Sint, first of all, duplicate content is a filter not a penalty, Google is dropping a page out of the listing at that time, but it’s not dropping the pages out of the index. The question is, why would you want to make multiple pages about the product? I’d try to circumvent that…
Whether you 301 or link directly, well, that doesn’t matter much I think. It’s hard though, and there are multiple routes to take. All depends on your website which is the best option.
Great tips, some familiar, some new.
One thing that drove my attention was step 2. I’m interested how other people work around a situation where articles are linked to multiple categories as it is a very common situation.
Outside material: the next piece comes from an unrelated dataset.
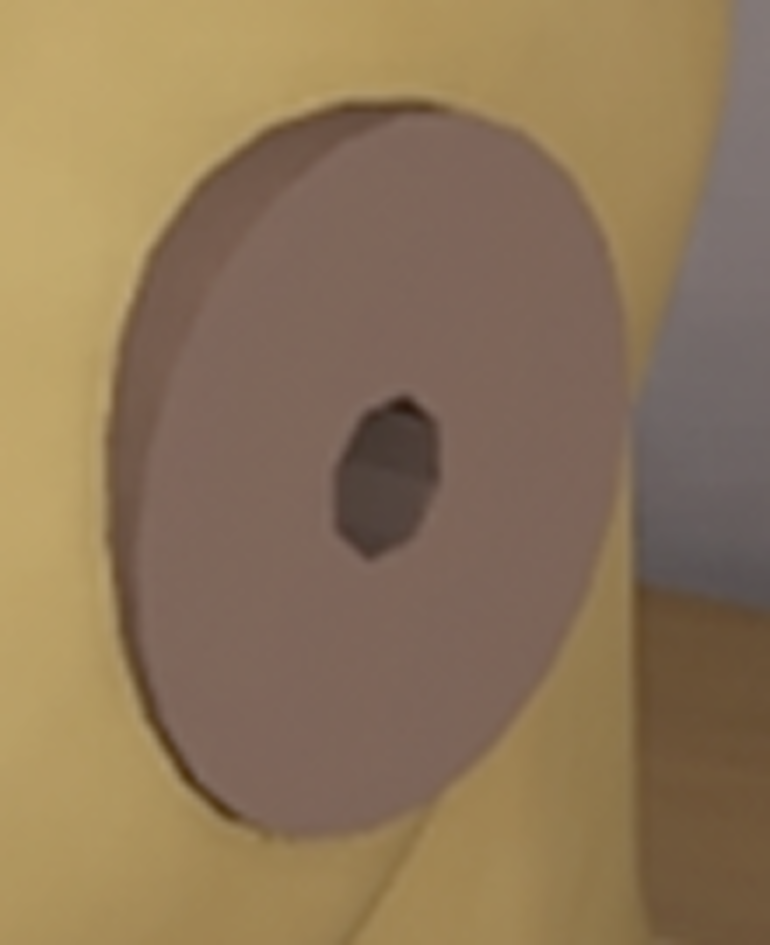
Because mostly you would want to have a category name in the URL for SEO-purposes, but when there is more than one category, you should come op with something to prevent duplicate content.
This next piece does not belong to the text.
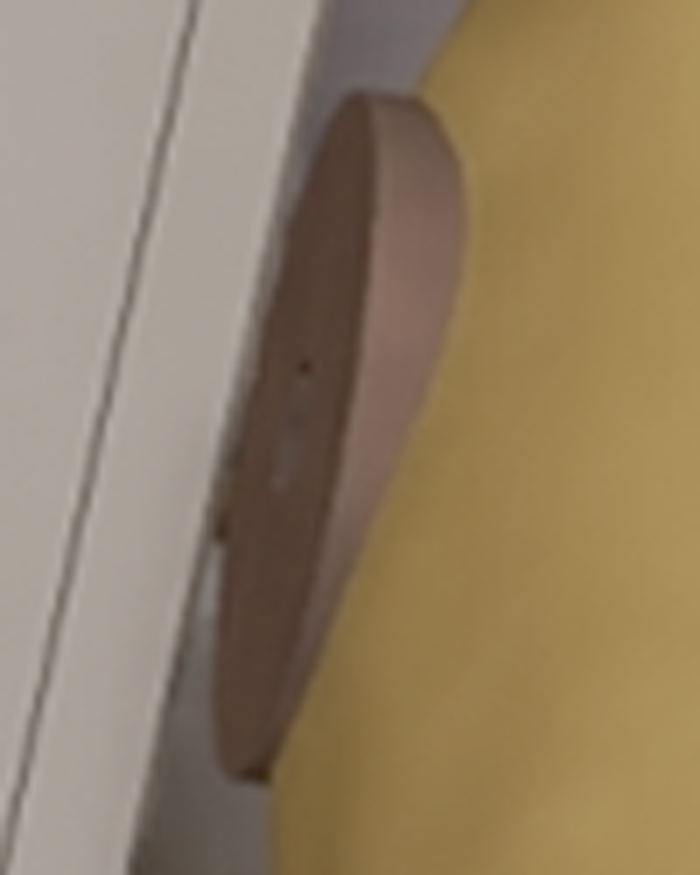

It’s almost impossible to make multiple pages about the same product that distinct that you won’t risk a penalty, and you always remain with the problem of PR spread over multiple pages.
One option is to have a ‘main category’ for every article, where it will be linked.
In my opinion a good solution, but you should make sure a visitor is able to navigate on easily when he dropped in from a different category.
And you could also discuss whether you should always link directly to the right URL, or would want to have a 301-redirect pointing to the article from the selected ‘not-main’ category.
Thx Tracey, I fixed your first link as well ;)
Whoops – Cheers! It’s Internet Shopping Carts and SEO – A Small Business Guide
Heey man, your link isent working.
Great article! Good point about the keyword research – it is the first most important step in any seo campaign and there’s lots of tools out there to help. I recently wrote quite a similar article at my blog: and SEO – A Small Business Guide. It covers on-page seo, off-page seo factors and accessibility in SEO.
true, :-)
Well… that really depends… If you’re getting a lot of those, you might want to do something about the cause :)
but i dont think you want bad reviews on your products.
why? you don’t HAVE to moderate it :)
very good idea, but its pretty time-consuming moderating all that. that’s the negative part.
Very true kching, thx :)
When you give customers the ability to give feedback about the product on the product-pages, they can add *unique content* to each page (less dup content)
While 50% seems to be hard, there’s always something to write about usage, an related topics But as you said, it’s not easy and time consuming. Ghost writers are a good option if you hate the job :)
Another rule I’ve learned is that each page need at least 2 incoming links (from other pages in your site)
How is this measured, by source code?
Well… If you use more than 50% of a page on code, you’re obviously doing something wrong :)
But 50% seems hard.
in my websites the header, navigation (login categories search) and footer are allways standard.
Dave: keeping your unique content to boilerplate/template ratio good is indeed an important point!
This might help too :
When using templates for your pages (same navigation, header,fotter,etc) be sure that every page has enough unique content (about 50% min.) on it to avoid the duplicate content problem.
woow, nice article. great checklist. especially step 3, most clients forget it, they come with dificult product names.